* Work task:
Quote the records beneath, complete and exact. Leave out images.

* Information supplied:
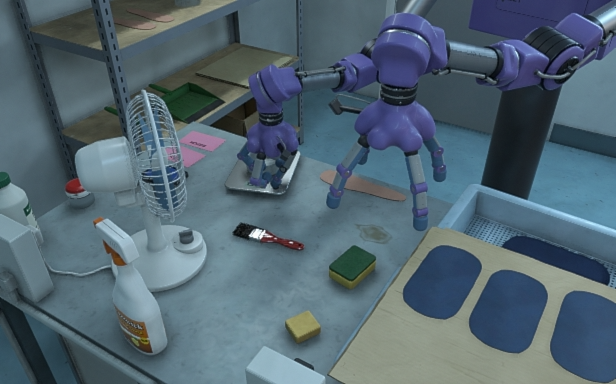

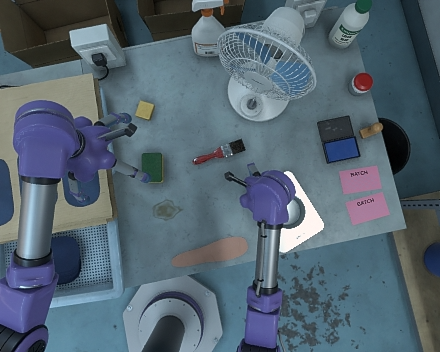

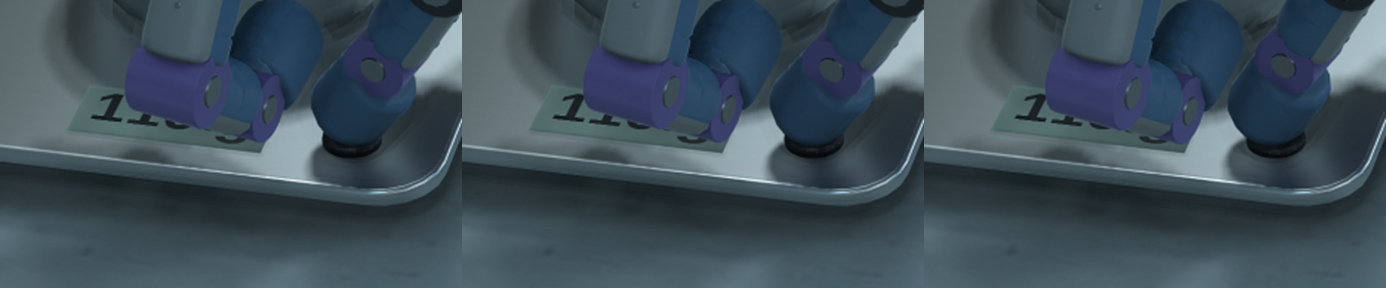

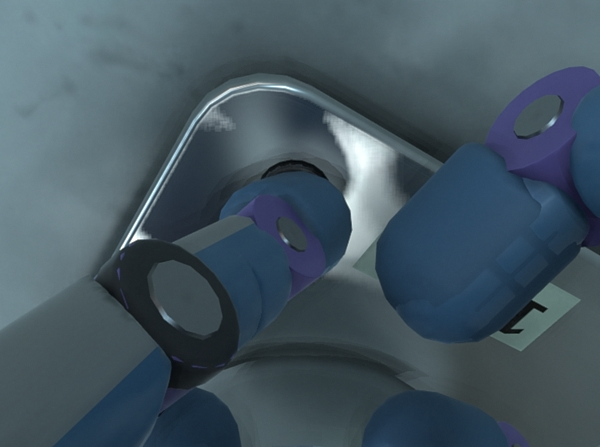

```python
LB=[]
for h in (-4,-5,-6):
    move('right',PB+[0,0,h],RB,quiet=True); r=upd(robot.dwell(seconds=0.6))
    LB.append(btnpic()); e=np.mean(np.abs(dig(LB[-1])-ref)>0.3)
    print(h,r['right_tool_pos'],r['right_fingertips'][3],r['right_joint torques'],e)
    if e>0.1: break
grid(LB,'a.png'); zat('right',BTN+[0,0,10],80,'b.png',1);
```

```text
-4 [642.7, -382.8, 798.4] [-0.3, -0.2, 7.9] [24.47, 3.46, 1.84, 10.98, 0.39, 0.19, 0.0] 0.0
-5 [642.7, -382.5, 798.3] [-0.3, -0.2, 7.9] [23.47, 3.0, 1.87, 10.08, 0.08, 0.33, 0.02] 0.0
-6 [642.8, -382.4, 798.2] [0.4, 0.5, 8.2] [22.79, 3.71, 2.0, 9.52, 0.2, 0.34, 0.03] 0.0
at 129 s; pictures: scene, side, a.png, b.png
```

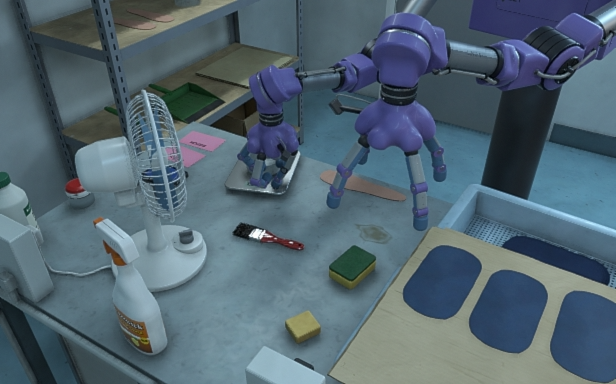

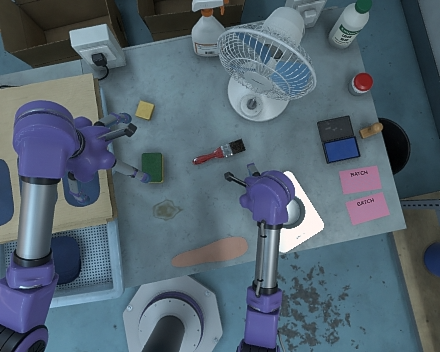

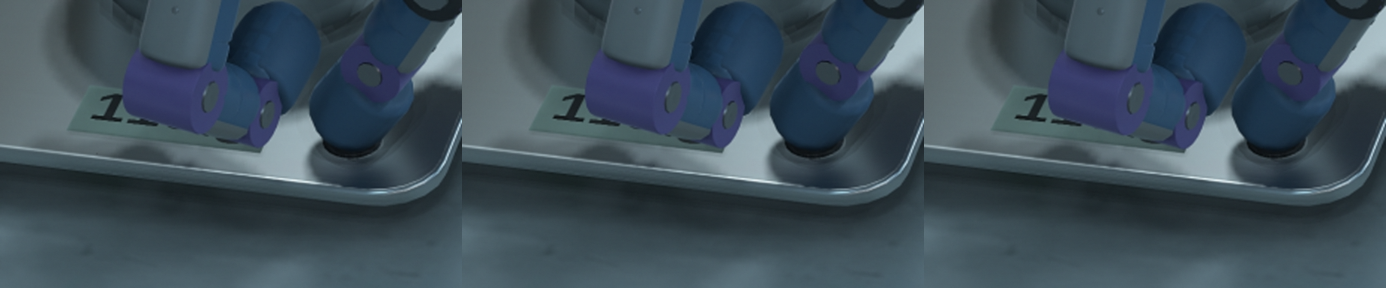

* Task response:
```python
LB=[]
for h in (-4,-5,-6):
    move('right',PB+[0,0,h],RB,quiet=True); r=upd(robot.dwell(seconds=0.6))
    LB.append(btnpic()); e=np.mean(np.abs(dig(LB[-1])-ref)>0.3)
    print(h,r['right_tool_pos'],r['right_fingertips'][3],r['right_joint torques'],e)
    if e>0.1: break
grid(LB,'a.png'); zat('right',BTN+[0,0,10],80,'b.png',1);
```

```text
-4 [642.7, -382.8, 798.4] [-0.3, -0.2, 7.9] [24.47, 3.46, 1.84, 10.98, 0.39, 0.19, 0.0] 0.0
-5 [642.7, -382.5, 798.3] [-0.3, -0.2, 7.9] [23.47, 3.0, 1.87, 10.08, 0.08, 0.33, 0.02] 0.0
-6 [642.8, -382.4, 798.2] [0.4, 0.5, 8.2] [22.79, 3.71, 2.0, 9.52, 0.2, 0.34, 0.03] 0.0
at 129 s; pictures: scene, side, a.png, b.png
```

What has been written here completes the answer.